Void waited on the ridge that overlooked the Ishtar Academy. He was still as stone, cloak barely shifting with the damp Venusian wind as he stared at the dark crater that marred the Academy's grounds.

The last few days had been quiet. The crater had deterred most creatures from sparing the Academy a glance, but today was different. Fallen silhouettes flickered through the ruins in quick, nervous bursts. Vex lights blinked in the shadows of exposed corridors, their shapes stepping in and out of sight like they were checking if the surroundings had calmed enough to take it back.

Void watched it all without blinking.

Obsidian floated near his shoulder, scanning in soft pulses. "Activity's rising. Both sides. The House of Winter is stirring again."

Void exhaled through his nose. "Of course they are."

His eyes tracked a cluster of Winter vandals in the distance, slipping along a collapsed walkway, dragging something metallic between them. The Vex didn't engage either and just watched.
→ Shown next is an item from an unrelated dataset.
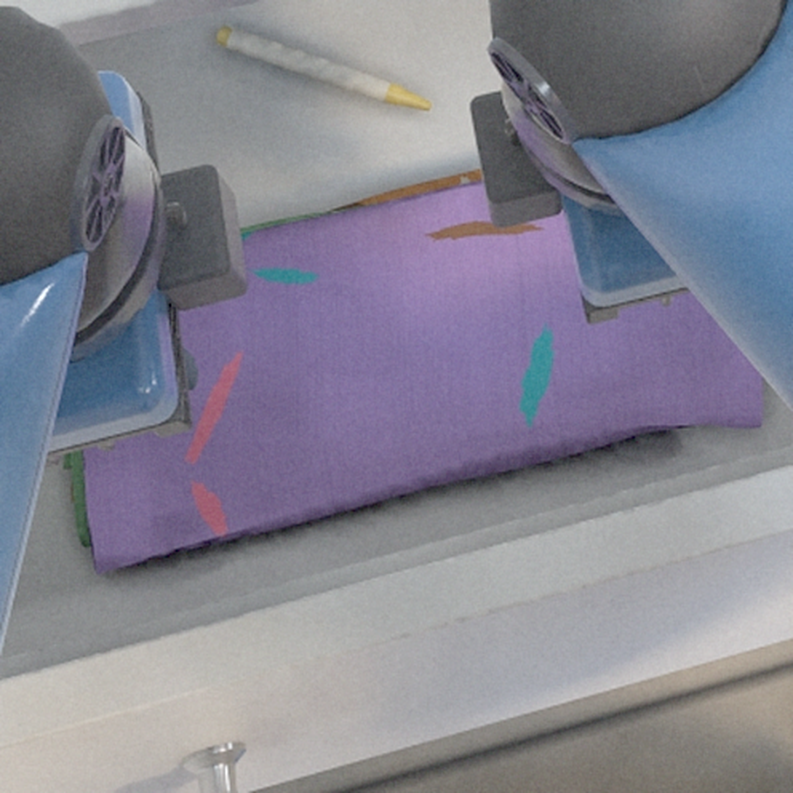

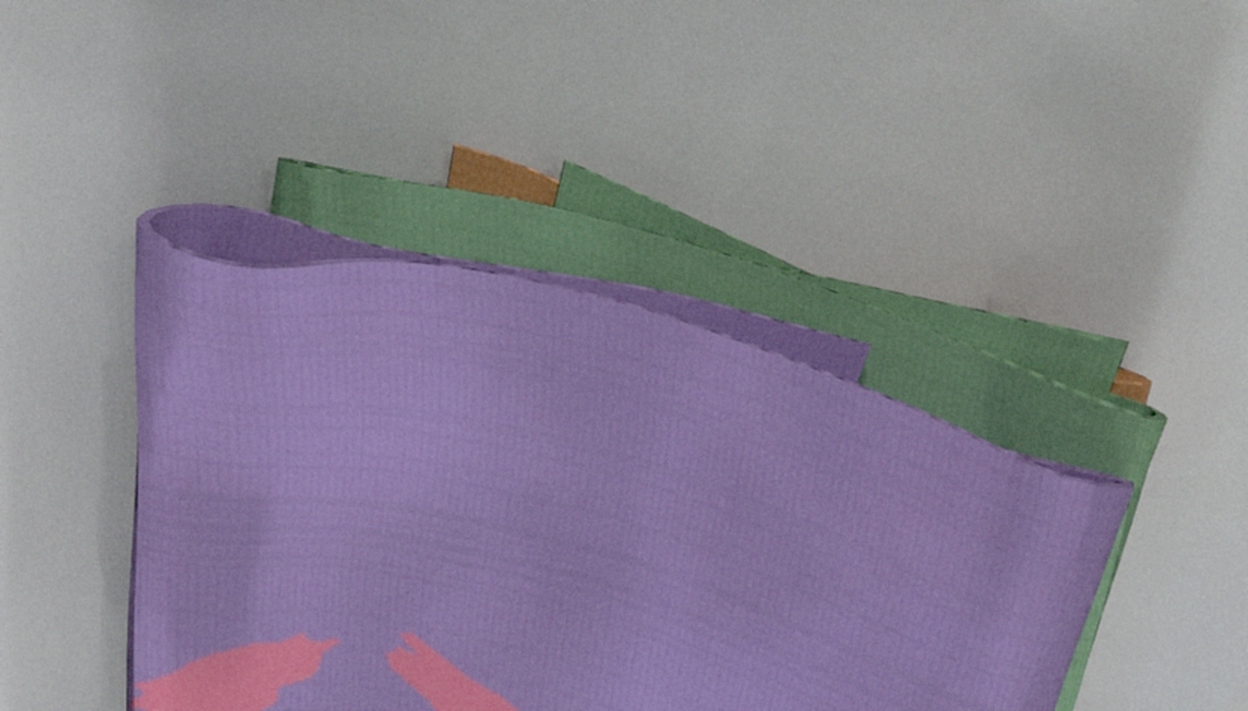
As if they were waiting for the Fallen to finish their mistake before punishing them for it.

Void's jaw tightened. "There's no way to stop them cleanly unless I walk in and take their leadership off the table."

Obsidian cautiously spoke up, "That costs time. And we still don't know where Winter's operating from. You'd spend a few days tracking them down and still not find their core members."
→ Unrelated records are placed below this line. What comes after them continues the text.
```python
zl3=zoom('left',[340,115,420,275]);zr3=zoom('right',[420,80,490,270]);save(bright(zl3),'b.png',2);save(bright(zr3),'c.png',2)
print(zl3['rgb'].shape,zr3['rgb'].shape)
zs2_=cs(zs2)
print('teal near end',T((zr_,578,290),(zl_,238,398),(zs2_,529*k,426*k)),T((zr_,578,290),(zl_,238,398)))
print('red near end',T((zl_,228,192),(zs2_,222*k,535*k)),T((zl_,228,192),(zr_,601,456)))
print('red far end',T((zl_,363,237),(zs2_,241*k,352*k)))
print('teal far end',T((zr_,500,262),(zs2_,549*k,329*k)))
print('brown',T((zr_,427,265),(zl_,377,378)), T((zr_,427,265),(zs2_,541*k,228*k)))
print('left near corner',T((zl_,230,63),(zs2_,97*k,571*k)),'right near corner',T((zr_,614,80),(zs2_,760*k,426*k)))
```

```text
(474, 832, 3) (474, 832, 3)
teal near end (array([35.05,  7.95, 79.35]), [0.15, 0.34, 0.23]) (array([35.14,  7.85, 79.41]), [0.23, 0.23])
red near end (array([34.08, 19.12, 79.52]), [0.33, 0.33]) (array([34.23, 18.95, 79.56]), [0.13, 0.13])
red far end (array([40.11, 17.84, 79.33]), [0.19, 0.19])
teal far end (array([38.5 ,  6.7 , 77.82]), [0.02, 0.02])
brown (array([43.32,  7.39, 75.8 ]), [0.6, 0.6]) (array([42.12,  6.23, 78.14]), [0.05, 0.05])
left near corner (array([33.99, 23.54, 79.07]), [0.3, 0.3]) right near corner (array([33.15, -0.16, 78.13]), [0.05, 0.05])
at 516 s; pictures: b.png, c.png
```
Void hummed, low and annoyed. His gaze drifted past the Academy into the thick jungle beyond, where the green swallowed everything. "And if I wipe them out here…"

"The Vex gain ground," Obsidian said immediately. "Winter keeps the Vex busy. Removing them shifts the balance."

Void nodded, understanding settling in like a weight. He'd learned this lesson once on Earth already. Removing the House of Devils had caused too many other factions to pop up. 

Sure, he could wipe out the House of Winter's leadership. But every victory made another enemy stronger by accident.

He stared down at the crater again, the dark pit where Vex lights flickered like embers. "I can't be volatile. Not on Venus."

Obsidian pulsed. "You can't erase every threat you see and call it progress."

Void's lips curved, faintly. Not happy. Not amused. Just acknowledging a truth that annoyed him. "This is why the City leaned on diplomacy whenever it could."

Then he smirked, the edge of it sharp. "Enemy of my enemy."

Obsidian's eye dimmed a fraction. "Not always a friend. Sometimes just a delay."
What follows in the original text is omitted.